Washington, Estados Unidos. El exfiscal especial Jack Smith defendió el jueves su decisión de procesar a Donald Trump, acusándolo de participar en un “plan criminal” para anular los resultados de las elecciones presidenciales de 2020, que perdió frente al demócrata Joe Biden.
En declaraciones ante el Comité Judicial de la Cámara de Representantes, Smith dijo que su equipo de investigadores había “reunido pruebas más allá de toda duda razonable de que el presidente Trump incurrió en actividad delictiva”.
“En lugar de aceptar su derrota en las elecciones presidenciales de 2020, el presidente Trump emprendió un plan delictivo para revertir los resultados e impedir la legítima transferencia del poder”, dijo Smith.
Los republicanos, que controlan el comité, convocaron a Smith y a otros responsables para explicar sus investigaciones en esos años, tras la traumática transición política de enero de 2021, cuando Trump peleó hasta el final, incluida la invasión del Congreso por partidarios suyos.
Smith fue también el responsable de otra investigación sobre los archivos oficiales que Trump mantenía en su residencia de Mar-a-Lago (Florida), y que llevaron al FBI a allanar su mansión.
Dos de las acusaciones de Smith y su equipo sobre el comportamiento de Trump antes y después de las elecciones de 2020 fueron invalidadas por la Corte Suprema estadounidense.

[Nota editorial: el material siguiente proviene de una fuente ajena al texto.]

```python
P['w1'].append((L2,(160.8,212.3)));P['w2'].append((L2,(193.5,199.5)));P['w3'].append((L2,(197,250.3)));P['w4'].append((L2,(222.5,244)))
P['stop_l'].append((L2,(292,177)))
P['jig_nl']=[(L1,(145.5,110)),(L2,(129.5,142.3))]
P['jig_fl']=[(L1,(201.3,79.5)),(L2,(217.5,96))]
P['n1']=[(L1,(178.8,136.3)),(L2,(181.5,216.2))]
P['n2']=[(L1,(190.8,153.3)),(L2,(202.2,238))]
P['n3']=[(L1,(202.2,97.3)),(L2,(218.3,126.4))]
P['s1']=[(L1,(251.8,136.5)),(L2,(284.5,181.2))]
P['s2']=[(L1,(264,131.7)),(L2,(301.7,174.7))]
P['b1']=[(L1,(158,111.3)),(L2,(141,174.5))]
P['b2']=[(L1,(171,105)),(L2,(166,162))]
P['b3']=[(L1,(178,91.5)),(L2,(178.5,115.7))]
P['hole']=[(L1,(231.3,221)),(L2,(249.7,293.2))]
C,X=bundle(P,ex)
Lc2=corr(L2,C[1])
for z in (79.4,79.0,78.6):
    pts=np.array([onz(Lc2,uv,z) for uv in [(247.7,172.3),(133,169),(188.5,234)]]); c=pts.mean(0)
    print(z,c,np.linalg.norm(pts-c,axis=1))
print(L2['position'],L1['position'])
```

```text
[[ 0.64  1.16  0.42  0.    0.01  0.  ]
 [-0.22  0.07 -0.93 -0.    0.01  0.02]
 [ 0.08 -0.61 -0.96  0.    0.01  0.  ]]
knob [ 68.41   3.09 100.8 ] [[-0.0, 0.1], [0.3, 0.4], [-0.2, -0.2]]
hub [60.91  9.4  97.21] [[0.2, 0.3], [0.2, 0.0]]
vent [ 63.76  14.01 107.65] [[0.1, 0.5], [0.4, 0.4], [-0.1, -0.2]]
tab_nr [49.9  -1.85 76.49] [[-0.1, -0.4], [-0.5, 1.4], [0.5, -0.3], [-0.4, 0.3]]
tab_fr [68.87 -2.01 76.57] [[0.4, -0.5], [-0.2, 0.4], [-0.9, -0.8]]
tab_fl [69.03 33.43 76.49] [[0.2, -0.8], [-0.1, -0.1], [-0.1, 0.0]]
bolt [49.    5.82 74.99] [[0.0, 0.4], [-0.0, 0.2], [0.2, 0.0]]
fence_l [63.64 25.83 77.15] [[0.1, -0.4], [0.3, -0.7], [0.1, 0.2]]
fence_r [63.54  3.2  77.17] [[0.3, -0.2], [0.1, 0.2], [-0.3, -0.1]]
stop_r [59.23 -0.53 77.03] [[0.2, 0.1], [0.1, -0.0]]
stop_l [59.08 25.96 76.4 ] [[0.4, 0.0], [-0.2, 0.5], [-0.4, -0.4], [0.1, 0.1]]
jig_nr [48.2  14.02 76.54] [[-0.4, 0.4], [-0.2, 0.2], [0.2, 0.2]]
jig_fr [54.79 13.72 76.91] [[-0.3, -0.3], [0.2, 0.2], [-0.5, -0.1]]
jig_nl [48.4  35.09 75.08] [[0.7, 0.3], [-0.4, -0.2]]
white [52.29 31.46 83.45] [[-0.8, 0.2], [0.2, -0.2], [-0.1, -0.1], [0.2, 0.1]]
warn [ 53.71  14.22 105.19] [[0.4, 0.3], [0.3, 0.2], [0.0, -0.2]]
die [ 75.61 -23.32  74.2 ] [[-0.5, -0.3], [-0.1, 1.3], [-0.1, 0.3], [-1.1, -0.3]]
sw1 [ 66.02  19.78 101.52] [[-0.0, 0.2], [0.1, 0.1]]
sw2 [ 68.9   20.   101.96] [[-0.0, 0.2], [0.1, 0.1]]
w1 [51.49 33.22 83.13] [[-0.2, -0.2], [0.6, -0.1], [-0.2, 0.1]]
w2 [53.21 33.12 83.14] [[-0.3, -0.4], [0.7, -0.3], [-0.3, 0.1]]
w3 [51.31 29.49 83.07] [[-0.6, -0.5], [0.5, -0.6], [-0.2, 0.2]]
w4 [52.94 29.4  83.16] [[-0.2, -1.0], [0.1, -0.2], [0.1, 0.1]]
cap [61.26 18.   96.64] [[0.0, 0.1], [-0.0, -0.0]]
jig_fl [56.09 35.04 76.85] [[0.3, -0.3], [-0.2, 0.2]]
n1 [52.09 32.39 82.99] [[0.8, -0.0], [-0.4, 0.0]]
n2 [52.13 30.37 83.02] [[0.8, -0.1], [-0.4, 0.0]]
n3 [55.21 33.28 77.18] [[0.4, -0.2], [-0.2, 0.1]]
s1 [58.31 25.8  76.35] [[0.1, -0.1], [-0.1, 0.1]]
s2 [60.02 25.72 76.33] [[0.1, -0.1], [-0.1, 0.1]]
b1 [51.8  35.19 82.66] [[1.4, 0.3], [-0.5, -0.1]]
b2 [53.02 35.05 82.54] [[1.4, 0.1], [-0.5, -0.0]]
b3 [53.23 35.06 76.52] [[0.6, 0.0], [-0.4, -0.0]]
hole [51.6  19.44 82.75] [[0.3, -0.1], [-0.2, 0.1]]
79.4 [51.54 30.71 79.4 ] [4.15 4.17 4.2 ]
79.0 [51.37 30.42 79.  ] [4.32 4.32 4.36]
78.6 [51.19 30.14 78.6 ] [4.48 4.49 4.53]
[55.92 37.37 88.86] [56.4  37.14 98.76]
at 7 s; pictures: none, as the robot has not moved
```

El caso finalmente nunca fue juzgado, tras la llegada al poder del nuevo gobierno de Trump, hace un año.
El Departamento de Justicia, atendiendo a la sentencia de la Corte Suprema que recordaba que un presidente no puede ser encausado por acciones políticas tomadas durante su mandato, archivó la investigación.
Espionaje telefónico
Smith dijo que su decisión de presentar cargos contra Trump no tuvo intenciones políticas.
“Si hoy me preguntaran si debo procesar a un expresidente basándome en los mismos hechos, lo haría independientemente de si ese presidente fuera demócrata o republicano”, sostuvo.
“Nadie debería estar por encima de la ley en este país y la ley exigía que se le hiciera rendir cuentas” explicó.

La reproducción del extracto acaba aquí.